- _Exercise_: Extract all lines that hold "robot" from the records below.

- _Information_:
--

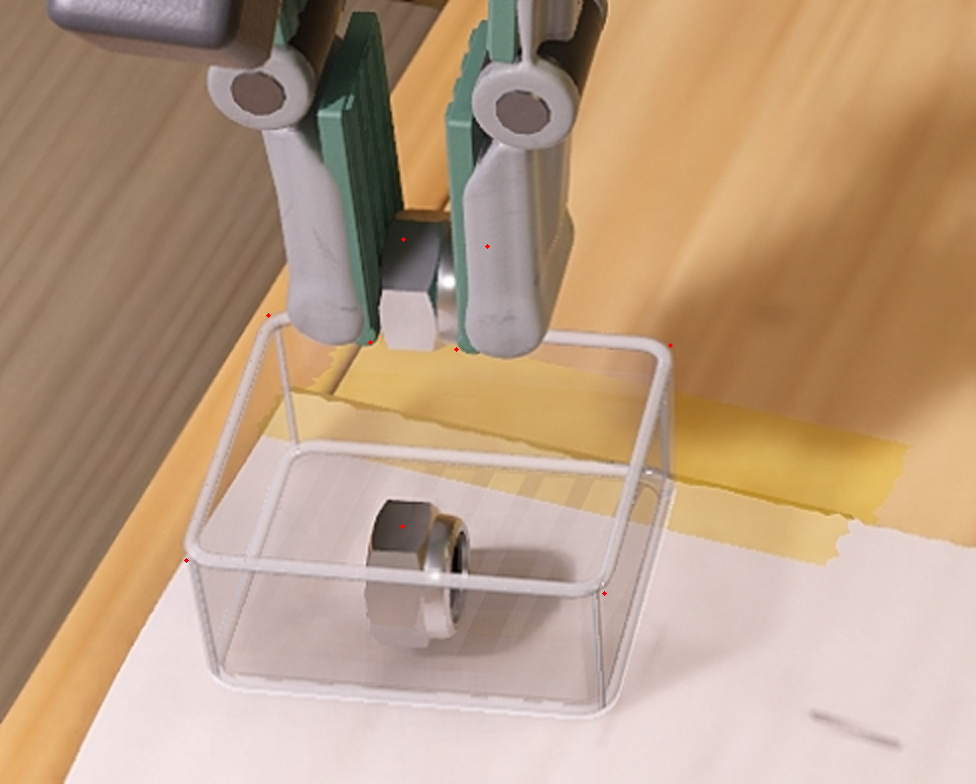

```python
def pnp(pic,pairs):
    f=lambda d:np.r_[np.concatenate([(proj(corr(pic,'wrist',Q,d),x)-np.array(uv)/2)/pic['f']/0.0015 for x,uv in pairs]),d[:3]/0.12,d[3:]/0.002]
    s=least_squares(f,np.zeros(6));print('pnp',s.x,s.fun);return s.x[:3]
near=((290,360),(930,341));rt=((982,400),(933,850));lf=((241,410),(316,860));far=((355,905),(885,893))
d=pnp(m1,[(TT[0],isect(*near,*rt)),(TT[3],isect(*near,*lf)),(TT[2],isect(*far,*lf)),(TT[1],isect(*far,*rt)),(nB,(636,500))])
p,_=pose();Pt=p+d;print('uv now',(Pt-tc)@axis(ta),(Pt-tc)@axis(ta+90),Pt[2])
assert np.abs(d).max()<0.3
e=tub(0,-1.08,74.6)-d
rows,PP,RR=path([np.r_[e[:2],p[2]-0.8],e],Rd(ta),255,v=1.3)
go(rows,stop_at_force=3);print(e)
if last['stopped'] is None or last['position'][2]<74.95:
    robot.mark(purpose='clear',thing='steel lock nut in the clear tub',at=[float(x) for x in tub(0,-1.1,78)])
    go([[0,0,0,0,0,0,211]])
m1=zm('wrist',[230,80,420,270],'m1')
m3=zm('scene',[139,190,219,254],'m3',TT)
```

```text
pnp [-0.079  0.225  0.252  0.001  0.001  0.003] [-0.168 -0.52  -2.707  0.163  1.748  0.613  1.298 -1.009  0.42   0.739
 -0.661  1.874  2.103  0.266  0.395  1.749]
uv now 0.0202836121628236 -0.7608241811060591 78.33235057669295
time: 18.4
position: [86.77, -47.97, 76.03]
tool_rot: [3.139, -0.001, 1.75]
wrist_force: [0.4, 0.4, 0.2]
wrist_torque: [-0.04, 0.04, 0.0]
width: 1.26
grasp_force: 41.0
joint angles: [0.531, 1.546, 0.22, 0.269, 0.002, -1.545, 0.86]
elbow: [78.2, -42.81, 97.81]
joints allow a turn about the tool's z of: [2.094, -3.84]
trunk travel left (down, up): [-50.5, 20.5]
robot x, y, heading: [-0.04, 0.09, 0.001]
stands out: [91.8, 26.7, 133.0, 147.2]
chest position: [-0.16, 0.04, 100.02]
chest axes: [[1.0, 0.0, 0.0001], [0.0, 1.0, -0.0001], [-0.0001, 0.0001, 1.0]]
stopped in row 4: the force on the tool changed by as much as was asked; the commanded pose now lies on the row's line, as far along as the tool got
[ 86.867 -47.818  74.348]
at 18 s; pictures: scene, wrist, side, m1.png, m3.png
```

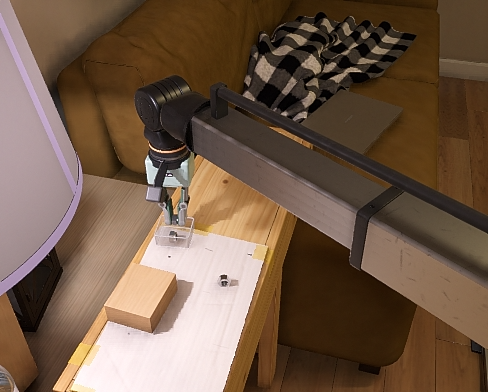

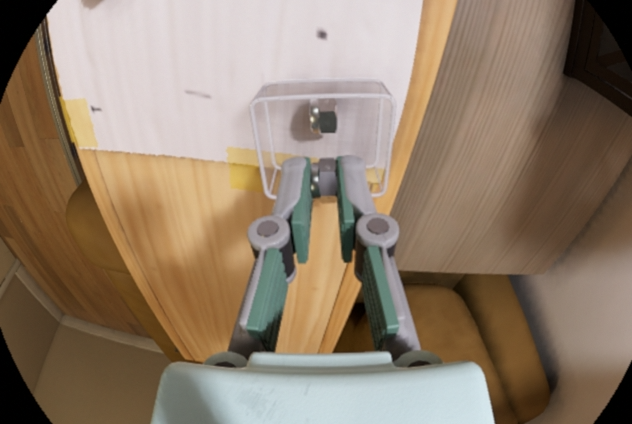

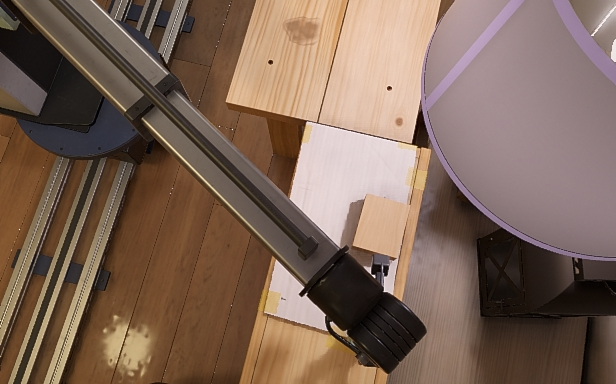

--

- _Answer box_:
    robot.mark(purpose='clear',thing='steel lock nut in the clear tub',at=[float(x) for x in tub(0,-1.1,78)])
robot x, y, heading: [-0.04, 0.09, 0.001]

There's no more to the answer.